Qual è il modello open più simile a Claude?

Non esiste una corrispondenza esatta e i modelli migliori cambiano ogni pochi mesi. Le famiglie open weight che vale la pena testare sono Llama, Qwen, Mistral, Gemma e DeepSeek. Per la sintesi, la classificazione e semplici modifiche al codice, un buon modello open da 8 a 14 miliardi di parametri è realmente utile. Nel ragionamento lungo a più passaggi e nell'uso agentico degli strumenti, il divario rispetto a un modello frontier ospitato è ancora ampio. Eseguite i test sui vostri prompt invece di affidarvi a una leaderboard.

LiteLLM è un OpenRouter self-hosted?

Dal punto di vista funzionale sì, per quanto riguarda il routing e la gestione delle chiavi. LiteLLM viene eseguito sul vostro server, espone un endpoint compatibile con OpenAI e fa da proxy per Anthropic, Ollama e la maggior parte degli altri provider. Sono disponibili limiti di spesa per chiave, routing dei modelli e un unico punto in cui consultare i log. Non offre però l'inferenza locale: le richieste a Claude viaggiano comunque verso Anthropic.
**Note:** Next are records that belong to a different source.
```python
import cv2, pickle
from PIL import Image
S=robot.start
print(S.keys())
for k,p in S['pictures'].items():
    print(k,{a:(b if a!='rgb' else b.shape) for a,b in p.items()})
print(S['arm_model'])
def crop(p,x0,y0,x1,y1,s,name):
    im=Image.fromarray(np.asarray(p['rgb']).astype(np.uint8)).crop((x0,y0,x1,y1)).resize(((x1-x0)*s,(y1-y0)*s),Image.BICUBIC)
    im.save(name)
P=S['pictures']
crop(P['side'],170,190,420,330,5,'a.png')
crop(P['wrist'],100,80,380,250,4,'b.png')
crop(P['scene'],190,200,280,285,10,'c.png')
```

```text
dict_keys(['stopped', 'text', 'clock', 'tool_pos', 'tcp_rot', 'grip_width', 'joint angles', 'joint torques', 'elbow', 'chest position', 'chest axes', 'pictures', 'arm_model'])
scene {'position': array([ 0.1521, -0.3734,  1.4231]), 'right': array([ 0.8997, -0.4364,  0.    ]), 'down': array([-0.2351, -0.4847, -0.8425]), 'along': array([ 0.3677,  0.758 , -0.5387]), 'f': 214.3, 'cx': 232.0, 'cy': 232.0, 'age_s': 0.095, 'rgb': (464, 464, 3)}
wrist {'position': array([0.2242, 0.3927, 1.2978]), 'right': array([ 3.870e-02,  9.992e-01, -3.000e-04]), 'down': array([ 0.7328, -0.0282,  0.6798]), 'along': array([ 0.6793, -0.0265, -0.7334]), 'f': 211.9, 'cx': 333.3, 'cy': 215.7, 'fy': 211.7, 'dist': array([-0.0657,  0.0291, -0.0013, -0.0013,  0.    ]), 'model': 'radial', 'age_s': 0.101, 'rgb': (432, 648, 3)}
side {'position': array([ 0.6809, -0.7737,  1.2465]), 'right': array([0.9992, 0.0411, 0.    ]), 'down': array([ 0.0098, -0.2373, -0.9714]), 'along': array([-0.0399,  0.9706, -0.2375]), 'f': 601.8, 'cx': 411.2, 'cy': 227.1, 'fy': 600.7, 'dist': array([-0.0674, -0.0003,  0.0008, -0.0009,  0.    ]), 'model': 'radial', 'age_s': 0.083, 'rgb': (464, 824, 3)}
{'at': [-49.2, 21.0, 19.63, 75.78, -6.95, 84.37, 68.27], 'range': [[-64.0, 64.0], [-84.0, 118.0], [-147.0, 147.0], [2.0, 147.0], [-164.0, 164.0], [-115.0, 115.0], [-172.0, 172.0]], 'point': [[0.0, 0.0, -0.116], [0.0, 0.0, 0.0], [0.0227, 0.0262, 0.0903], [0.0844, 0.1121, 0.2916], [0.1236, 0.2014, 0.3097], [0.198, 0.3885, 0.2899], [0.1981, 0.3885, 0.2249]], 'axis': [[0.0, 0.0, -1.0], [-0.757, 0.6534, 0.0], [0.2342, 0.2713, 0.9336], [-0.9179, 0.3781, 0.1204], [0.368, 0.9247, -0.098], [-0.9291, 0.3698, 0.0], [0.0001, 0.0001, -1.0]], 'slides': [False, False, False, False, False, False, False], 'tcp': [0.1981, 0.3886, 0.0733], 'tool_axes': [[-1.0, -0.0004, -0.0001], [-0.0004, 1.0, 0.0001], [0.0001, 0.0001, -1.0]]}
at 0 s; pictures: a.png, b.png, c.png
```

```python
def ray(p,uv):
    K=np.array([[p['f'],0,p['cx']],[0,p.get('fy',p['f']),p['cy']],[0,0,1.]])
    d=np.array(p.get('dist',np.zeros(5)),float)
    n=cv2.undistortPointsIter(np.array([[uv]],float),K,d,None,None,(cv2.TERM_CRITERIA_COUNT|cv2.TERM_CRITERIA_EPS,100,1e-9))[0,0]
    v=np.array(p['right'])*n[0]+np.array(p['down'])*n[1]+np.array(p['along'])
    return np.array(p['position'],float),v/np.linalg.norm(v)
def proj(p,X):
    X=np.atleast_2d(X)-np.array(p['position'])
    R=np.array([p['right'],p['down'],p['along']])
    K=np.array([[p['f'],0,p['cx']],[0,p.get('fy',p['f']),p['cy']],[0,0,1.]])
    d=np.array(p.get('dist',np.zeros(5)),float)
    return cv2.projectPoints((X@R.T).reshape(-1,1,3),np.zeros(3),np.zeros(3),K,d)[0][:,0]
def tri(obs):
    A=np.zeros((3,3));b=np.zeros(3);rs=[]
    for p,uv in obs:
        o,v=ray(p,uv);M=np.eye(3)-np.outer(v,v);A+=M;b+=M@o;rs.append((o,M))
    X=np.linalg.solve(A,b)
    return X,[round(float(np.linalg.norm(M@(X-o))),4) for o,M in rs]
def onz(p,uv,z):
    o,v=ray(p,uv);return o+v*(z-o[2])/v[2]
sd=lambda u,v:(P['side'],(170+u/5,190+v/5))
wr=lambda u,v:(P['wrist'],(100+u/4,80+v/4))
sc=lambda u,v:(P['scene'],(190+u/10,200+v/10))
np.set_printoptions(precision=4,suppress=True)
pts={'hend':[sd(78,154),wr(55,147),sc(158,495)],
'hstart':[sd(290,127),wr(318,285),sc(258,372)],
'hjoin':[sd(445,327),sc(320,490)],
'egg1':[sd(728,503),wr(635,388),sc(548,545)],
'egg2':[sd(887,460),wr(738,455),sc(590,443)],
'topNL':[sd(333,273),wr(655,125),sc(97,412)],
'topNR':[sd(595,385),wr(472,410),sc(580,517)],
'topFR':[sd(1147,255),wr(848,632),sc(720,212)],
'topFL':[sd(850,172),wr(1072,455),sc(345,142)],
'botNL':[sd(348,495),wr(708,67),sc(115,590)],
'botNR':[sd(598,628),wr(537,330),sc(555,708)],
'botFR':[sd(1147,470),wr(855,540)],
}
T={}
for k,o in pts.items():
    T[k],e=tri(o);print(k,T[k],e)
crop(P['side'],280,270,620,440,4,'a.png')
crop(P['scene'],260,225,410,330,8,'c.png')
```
Eseguire Claude Code sul mio server mantiene privato il mio codice?

No. Claude Code invia all'API Anthropic il contenuto dei file che legge, indipendentemente dal server su cui viene eseguito il processo. Un VPS offre l'isolamento dell'agente, non la privacy dei contenuti. Assegnategli un utente dedicato senza privilegi, impeditegli l'accesso alle credenziali e ai repository non correlati e considerate tutto ciò che può leggere come contenuto che lascia il server.